Dubbed the “complex adaptive retirement strategy” or CARS, by its creators, the Melbourne based Jeffrey Chee and Paul Newfield of Towers Watson and David Schneider, head of research at UniSuper, it has been built primarily out of intellectual curiosity around the possibilities of an all-encompassing post-retirement decision framework.

The model factors in 50 years of investment data on 44 asset classes with 2000 simulations of what could happen to them each year. It adds to this 1000 demographic simulations on health and mortality over 50 years, annuity rates, popular retirement products.

It can quickly produce suggested investment and consumption plans for those in defined contribution plans and it is expected to be most relevant for those with retirement balances of $200,000 upwards, as those under this figure will have a greater reliance on the age pension.

It is believed there are no immediate plans to commercialise the model, until it has been peer-reviewed to work out where its weaknesses lie.

Newfield said: “We absolutely welcome anyone to tell us which areas of the model or framework need improving and we will debate and discuss that and see if we can make improvements.”

Weaknesses of beliefs

Initial testing has already served to expose the weakness of many retirement beliefs. The language of retirement planning is to target a sustainable or a desirable income, but the model illustrates how as a person’s health and spending needs changes, then so should their investments and their income levels.
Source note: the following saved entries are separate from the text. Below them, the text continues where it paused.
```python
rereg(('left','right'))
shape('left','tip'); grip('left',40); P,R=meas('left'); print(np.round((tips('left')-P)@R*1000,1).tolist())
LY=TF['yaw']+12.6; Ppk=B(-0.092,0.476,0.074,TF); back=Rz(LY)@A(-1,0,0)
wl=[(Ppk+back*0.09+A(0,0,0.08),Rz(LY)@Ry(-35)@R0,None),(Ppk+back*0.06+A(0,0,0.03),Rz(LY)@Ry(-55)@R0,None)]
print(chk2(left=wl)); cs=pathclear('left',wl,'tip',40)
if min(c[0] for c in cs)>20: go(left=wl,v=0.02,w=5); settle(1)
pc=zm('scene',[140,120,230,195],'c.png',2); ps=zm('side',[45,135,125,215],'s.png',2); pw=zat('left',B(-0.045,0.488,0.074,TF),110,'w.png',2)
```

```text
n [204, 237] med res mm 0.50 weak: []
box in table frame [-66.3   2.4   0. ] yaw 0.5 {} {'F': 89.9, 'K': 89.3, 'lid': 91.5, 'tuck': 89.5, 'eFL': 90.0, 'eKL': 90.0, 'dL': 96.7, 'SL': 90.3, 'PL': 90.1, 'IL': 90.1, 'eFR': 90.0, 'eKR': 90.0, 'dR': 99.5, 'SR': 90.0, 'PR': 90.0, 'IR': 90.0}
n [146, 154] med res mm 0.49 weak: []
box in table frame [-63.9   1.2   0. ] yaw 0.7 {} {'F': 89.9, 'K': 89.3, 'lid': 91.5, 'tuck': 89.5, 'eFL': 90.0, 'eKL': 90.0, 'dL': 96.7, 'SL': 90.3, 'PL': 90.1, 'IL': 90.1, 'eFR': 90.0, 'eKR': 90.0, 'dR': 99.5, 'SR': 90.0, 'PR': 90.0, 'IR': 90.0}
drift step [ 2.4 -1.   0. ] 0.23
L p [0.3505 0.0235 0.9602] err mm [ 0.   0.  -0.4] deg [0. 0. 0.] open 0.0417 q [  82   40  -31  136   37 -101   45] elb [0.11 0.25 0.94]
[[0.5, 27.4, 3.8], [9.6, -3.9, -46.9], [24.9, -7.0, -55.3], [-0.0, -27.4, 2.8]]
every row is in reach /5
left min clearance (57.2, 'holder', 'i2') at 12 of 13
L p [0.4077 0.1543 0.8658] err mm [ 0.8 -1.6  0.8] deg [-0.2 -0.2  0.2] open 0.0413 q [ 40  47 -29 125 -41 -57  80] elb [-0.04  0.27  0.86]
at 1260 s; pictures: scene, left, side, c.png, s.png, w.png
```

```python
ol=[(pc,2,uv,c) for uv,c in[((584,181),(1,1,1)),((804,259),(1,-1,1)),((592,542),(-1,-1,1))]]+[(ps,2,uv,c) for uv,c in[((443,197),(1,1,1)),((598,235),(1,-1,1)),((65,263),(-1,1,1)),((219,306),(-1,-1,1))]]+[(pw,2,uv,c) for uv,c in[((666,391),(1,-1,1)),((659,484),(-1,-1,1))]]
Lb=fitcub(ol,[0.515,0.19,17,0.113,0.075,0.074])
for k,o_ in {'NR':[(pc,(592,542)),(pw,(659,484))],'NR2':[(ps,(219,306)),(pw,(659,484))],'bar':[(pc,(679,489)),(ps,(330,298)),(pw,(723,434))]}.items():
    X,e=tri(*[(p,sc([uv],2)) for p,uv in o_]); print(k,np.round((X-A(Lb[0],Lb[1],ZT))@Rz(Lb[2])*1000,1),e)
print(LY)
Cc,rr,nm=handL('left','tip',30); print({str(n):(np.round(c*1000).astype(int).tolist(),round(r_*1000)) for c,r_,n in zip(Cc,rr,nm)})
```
While the wide variety of scenarios created by the program challenges widely held beliefs that individuals should target $1 million in savings for a comfortable retirement. Testing shows that across millions of potential scenarios an individual might need anywhere from $300,000 to $2 million to fund their retirement.

The suggested optimal investment plans created by the model are also expected to challenge the maxim that one should derisk their investments as they get older.

Schneider recommends that retirees should use the model on a quarterly basis to update their spending and investment plans. “As your spending needs change, as your health status changes, as you learn more about the investment scenarios, you adapt your investing and your spending,” he said. “The question we have sought to answer is how to build a system that can guide people in an environment which is inherently chaotic.”

While the model could be used in conjunction with a financial adviser, Jeffrey Chee says in many ways the model goes further than existing best practice. He said that not only does advice often lead individuals down a path of risk of their own choosing, rather than their optimal strategy, but financial advisers often lack advanced predictions of what could happen to asset classes.

“Where advisers tend to be less strong is around the understanding of stochastic modelling and the distribution of outcomes and some of these more complex statistical ideas,” Chee said. “This could augment the toolkit that a financial planner already uses to help them have metrics they can communicate to their clients. It could also improve the consistency of advice provided to individuals in the same situation.”